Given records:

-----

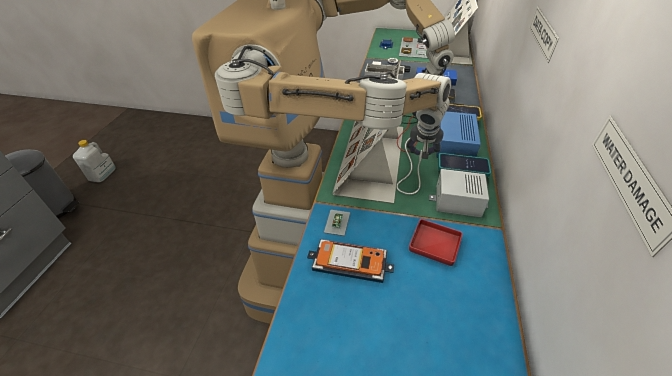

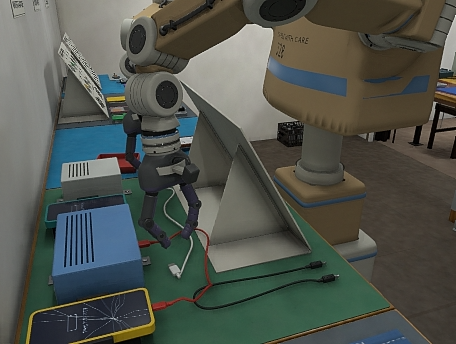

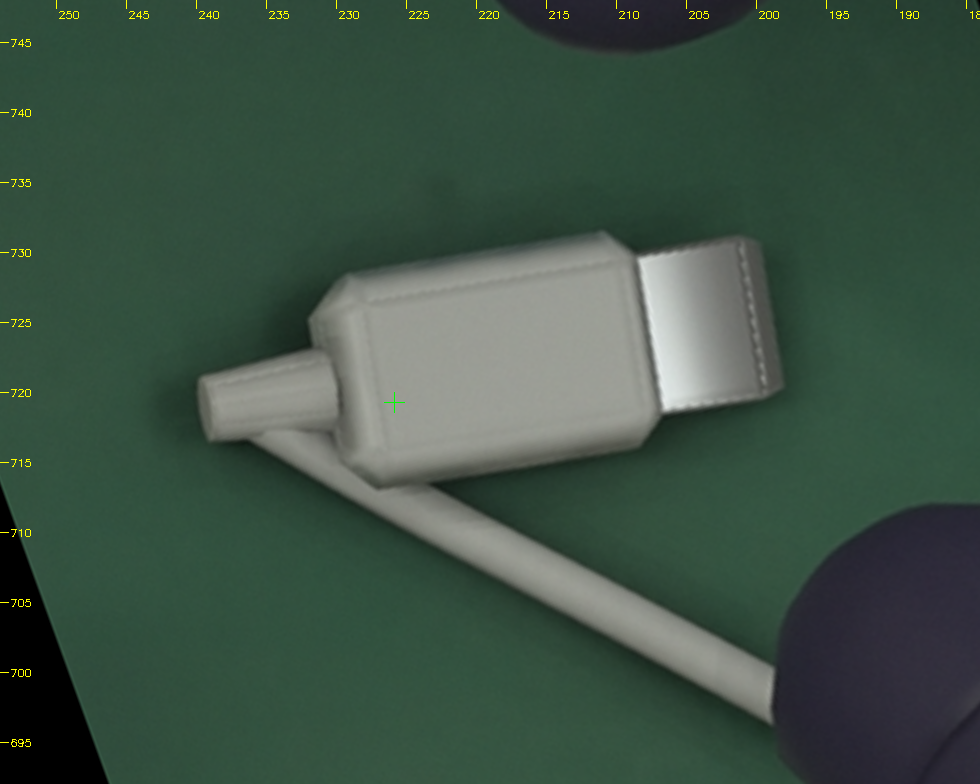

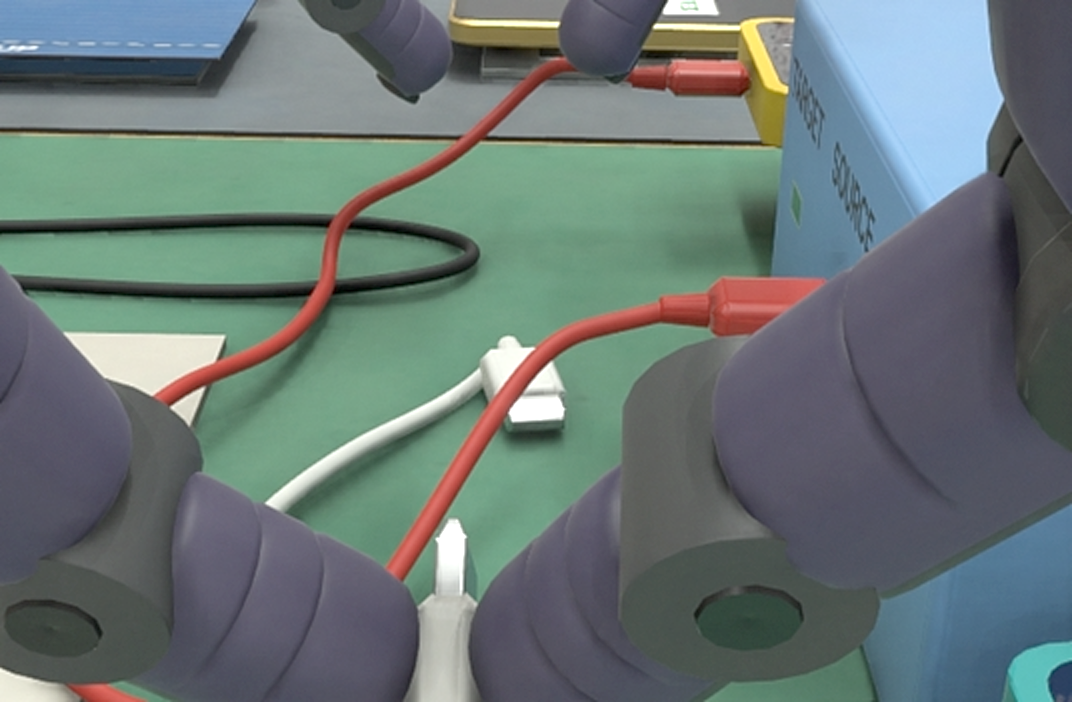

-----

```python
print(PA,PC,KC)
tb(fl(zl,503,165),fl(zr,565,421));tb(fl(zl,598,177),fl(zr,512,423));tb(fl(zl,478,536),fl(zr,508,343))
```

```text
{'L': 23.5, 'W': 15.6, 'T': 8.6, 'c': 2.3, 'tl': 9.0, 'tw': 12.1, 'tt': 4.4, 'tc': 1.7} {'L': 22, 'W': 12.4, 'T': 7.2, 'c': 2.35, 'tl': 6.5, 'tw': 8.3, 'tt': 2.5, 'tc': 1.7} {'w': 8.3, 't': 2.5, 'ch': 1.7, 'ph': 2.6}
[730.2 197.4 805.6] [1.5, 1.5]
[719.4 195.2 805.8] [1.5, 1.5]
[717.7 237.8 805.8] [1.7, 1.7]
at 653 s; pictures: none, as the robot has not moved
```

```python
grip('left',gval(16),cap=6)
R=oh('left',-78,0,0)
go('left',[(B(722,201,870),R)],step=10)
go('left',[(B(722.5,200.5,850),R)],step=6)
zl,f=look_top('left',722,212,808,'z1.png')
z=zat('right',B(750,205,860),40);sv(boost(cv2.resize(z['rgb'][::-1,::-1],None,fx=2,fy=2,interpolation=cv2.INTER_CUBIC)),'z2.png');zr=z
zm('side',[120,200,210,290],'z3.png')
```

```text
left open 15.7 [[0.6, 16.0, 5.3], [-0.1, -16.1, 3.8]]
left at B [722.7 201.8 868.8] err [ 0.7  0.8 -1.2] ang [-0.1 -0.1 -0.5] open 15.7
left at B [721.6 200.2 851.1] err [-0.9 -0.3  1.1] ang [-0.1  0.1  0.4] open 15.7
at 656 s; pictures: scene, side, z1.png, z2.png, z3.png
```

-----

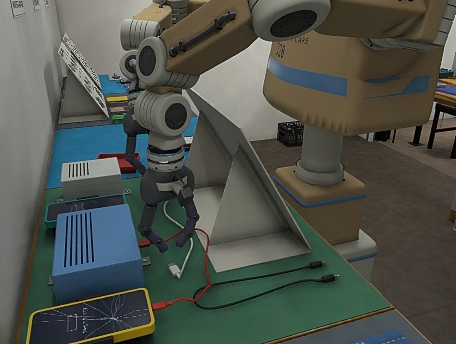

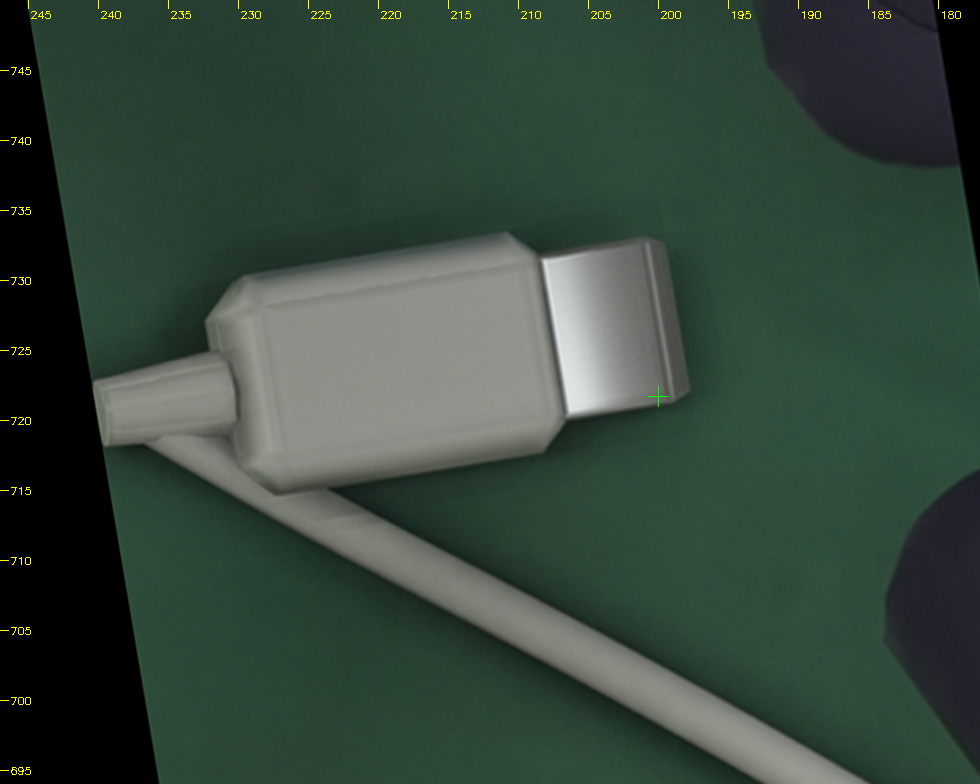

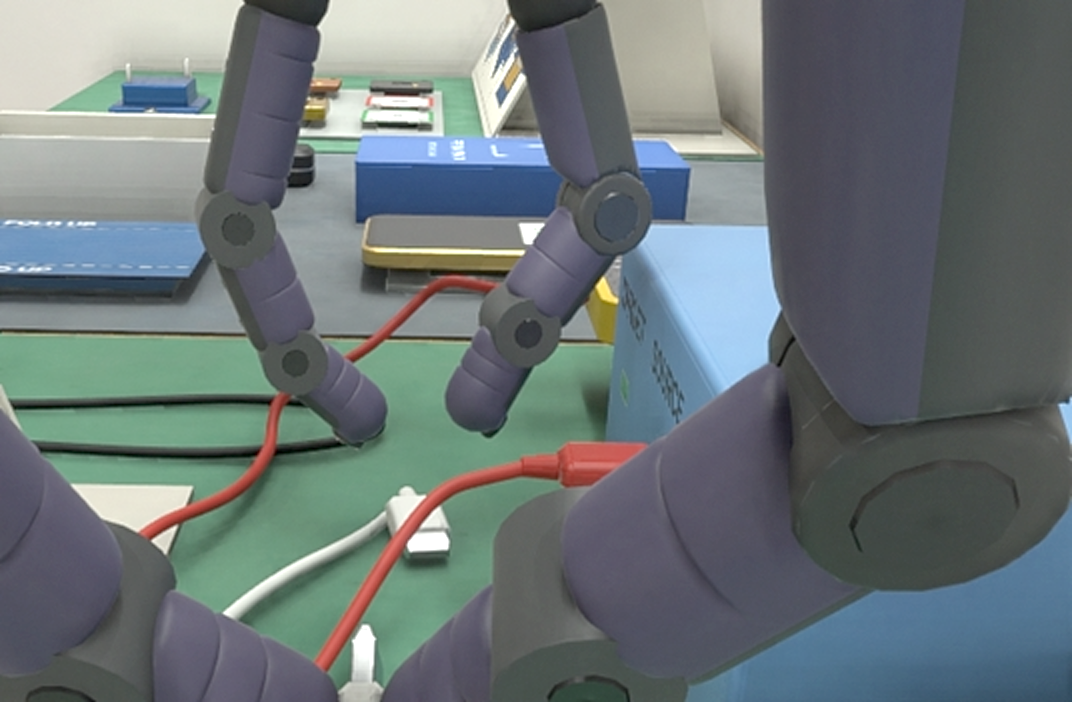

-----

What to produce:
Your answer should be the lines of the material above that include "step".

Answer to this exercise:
go('left',[(B(722,201,870),R)],step=10)
go('left',[(B(722.5,200.5,850),R)],step=6)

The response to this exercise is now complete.